Spain has a government again, but stability is likely to be some time coming

Last Saturday after a ten-month stalemate the conservative Mariano Rajoy was elected again as the new prime minister of the Kingdom of Spain. While – as expected – the leader of the PP failed to obtain the required absolute majority in Thursday’s initial round of voting, in Saturday’s parliamentary vote he only needed a simple majority.

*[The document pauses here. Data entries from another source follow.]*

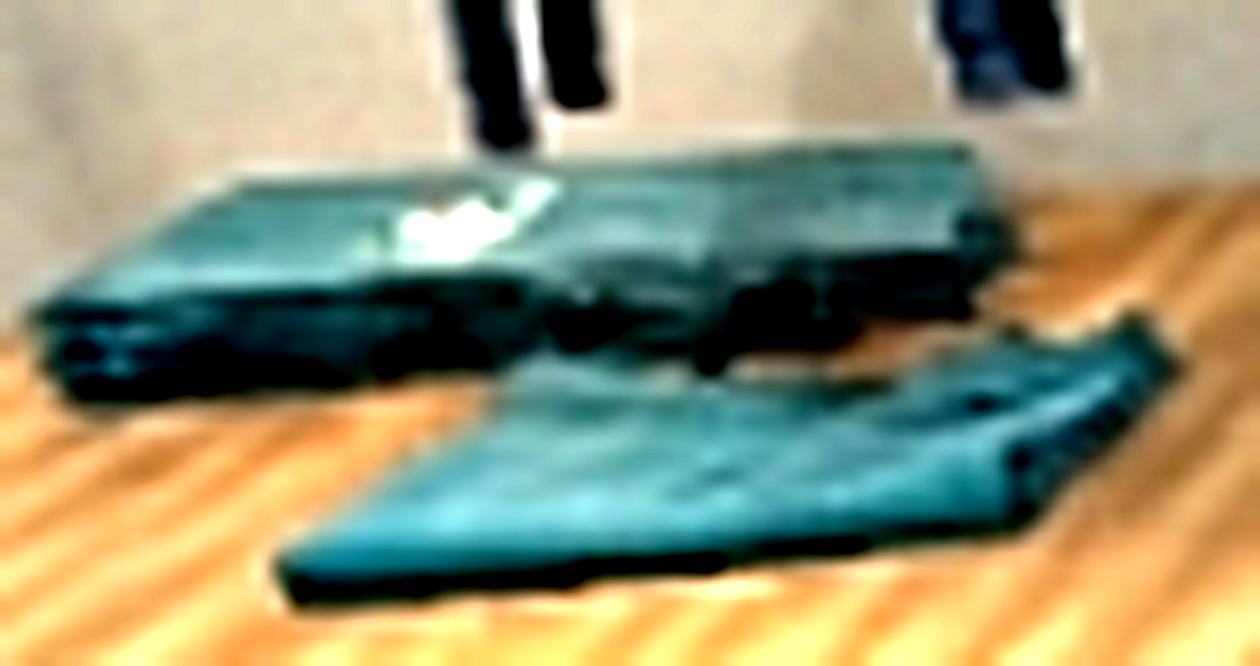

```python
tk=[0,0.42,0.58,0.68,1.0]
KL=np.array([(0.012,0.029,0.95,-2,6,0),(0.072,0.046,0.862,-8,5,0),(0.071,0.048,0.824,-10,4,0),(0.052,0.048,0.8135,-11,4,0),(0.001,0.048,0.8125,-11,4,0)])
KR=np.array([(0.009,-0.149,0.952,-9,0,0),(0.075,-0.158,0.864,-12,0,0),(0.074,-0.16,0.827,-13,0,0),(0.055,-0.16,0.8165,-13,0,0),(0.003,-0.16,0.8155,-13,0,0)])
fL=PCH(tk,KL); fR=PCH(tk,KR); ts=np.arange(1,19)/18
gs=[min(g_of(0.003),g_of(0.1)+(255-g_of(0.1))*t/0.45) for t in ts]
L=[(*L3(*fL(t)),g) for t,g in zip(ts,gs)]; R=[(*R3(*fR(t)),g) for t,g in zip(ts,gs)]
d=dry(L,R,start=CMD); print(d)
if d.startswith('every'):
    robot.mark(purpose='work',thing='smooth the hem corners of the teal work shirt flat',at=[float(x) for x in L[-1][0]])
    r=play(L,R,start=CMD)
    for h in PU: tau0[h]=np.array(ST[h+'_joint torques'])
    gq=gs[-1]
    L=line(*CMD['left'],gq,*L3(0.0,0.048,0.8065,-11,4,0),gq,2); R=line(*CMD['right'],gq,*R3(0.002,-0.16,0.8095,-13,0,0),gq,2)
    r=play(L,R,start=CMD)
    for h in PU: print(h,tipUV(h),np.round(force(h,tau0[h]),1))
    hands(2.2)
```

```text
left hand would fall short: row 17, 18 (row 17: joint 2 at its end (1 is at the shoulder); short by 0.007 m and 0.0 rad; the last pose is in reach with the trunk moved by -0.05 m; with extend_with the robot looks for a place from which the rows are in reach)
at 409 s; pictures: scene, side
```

King Felipe VI swore in Rajoy as prime minister today, initially putting an end to the political stalemate in Spain. But it remains to be seen how stable the new minority government, which will have to rely on the support of the Socialists, will prove to be. This shotgun marriage of convenience between the two main arch rivals, the PP and the PSOE, is a novelty in the history of Spanish government. It was mainly out of fear of more new elections in which they would probably have lost even more votes that the Socialists came round to supporting the Conservatives. The two rivals now have to find common ground that allows the government to function. Although the PP is basically likely to tend to continue with its business-friendly and austerity-minded course, it will have to make some concessions to its unloved alliance partner. The PSOE has already said it will put up vehement resistance against the budget plan put forward by the conservative transitional government, which already heralds the first acid test.

In this way the Socialists make it clear that they intend to take up a clear position in order to improve their dented image among voters. It is, therefore, extremely doubtful whether the minority government will be able to survive the complete four-year legislative period. If the Socialists succeed in putting an end to their internal quarrels and regaining approval in the population, the marriage of convenience could break up again.